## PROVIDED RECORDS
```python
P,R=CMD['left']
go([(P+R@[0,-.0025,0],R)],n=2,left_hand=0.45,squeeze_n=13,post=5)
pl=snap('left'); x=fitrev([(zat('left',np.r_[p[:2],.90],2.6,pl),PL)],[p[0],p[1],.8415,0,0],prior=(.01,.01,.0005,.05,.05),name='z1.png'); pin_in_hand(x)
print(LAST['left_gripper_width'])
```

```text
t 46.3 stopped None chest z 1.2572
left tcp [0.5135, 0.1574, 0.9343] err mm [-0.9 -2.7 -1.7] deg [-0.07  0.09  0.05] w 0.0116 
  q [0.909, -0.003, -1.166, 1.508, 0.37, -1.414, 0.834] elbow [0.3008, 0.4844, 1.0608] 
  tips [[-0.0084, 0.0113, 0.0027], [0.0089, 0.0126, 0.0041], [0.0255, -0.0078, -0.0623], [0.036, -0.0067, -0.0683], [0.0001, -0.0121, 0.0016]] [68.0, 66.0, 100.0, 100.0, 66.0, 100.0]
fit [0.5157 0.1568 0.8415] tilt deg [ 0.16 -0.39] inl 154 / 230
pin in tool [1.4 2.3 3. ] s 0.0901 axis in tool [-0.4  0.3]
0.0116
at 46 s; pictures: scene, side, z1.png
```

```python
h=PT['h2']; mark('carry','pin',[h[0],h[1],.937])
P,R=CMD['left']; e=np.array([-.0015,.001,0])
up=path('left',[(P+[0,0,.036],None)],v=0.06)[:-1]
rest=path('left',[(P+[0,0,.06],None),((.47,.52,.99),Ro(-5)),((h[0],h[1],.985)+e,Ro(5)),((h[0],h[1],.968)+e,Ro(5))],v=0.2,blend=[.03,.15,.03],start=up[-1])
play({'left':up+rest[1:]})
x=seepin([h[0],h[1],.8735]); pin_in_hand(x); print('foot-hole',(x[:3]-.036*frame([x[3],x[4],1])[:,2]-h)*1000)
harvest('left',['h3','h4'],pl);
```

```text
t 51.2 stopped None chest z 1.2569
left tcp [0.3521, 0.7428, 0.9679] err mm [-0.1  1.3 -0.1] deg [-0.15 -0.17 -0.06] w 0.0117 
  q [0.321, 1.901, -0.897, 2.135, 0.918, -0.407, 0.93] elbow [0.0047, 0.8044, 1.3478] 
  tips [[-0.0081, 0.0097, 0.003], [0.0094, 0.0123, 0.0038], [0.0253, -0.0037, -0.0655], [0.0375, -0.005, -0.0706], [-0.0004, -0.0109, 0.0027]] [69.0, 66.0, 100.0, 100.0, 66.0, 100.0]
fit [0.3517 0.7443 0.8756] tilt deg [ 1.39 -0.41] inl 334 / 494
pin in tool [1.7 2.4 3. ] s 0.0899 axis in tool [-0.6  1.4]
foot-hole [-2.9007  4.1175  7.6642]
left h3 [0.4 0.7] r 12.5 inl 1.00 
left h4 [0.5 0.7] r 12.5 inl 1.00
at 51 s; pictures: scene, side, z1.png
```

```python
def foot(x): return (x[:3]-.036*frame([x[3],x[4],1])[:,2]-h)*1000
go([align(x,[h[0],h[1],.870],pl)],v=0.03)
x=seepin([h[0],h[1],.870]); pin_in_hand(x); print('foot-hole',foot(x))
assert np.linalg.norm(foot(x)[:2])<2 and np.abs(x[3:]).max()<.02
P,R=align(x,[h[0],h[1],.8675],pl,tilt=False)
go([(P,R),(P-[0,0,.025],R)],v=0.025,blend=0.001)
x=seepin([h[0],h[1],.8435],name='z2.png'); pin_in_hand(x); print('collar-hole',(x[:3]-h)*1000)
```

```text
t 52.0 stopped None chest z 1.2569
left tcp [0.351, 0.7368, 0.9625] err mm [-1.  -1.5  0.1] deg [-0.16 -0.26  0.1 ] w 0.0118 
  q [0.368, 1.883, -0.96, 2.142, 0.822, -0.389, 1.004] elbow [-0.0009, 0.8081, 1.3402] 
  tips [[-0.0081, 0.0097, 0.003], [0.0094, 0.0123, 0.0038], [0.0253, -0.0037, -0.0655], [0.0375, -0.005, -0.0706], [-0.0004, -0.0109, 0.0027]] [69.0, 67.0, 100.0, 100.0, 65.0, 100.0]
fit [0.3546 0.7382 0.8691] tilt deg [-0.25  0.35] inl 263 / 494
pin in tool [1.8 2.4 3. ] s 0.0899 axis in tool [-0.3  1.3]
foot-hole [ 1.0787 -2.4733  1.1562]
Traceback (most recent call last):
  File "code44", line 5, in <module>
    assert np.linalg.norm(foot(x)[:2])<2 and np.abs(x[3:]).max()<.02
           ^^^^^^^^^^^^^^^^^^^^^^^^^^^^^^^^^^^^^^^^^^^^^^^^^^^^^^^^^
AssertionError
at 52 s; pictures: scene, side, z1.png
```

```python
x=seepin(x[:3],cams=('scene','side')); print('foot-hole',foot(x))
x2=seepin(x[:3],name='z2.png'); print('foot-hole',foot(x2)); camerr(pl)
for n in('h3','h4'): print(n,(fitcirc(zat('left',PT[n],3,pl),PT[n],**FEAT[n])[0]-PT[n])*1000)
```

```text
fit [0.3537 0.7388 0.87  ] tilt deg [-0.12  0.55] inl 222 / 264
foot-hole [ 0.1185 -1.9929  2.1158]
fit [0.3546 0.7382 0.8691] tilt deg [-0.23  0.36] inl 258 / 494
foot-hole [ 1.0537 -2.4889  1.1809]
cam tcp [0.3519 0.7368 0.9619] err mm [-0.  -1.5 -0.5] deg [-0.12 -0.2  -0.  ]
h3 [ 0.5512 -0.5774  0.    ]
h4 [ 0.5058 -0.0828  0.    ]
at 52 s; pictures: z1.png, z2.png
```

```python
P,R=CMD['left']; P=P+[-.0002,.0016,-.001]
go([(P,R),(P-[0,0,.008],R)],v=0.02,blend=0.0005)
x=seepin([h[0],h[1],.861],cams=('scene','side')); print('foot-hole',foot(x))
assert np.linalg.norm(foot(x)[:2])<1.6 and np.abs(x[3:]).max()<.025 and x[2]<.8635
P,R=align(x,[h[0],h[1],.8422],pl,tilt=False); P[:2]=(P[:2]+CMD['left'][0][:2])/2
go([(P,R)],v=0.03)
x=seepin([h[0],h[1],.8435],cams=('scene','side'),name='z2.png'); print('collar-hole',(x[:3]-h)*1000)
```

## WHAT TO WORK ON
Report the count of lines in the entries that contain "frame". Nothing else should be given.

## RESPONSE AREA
2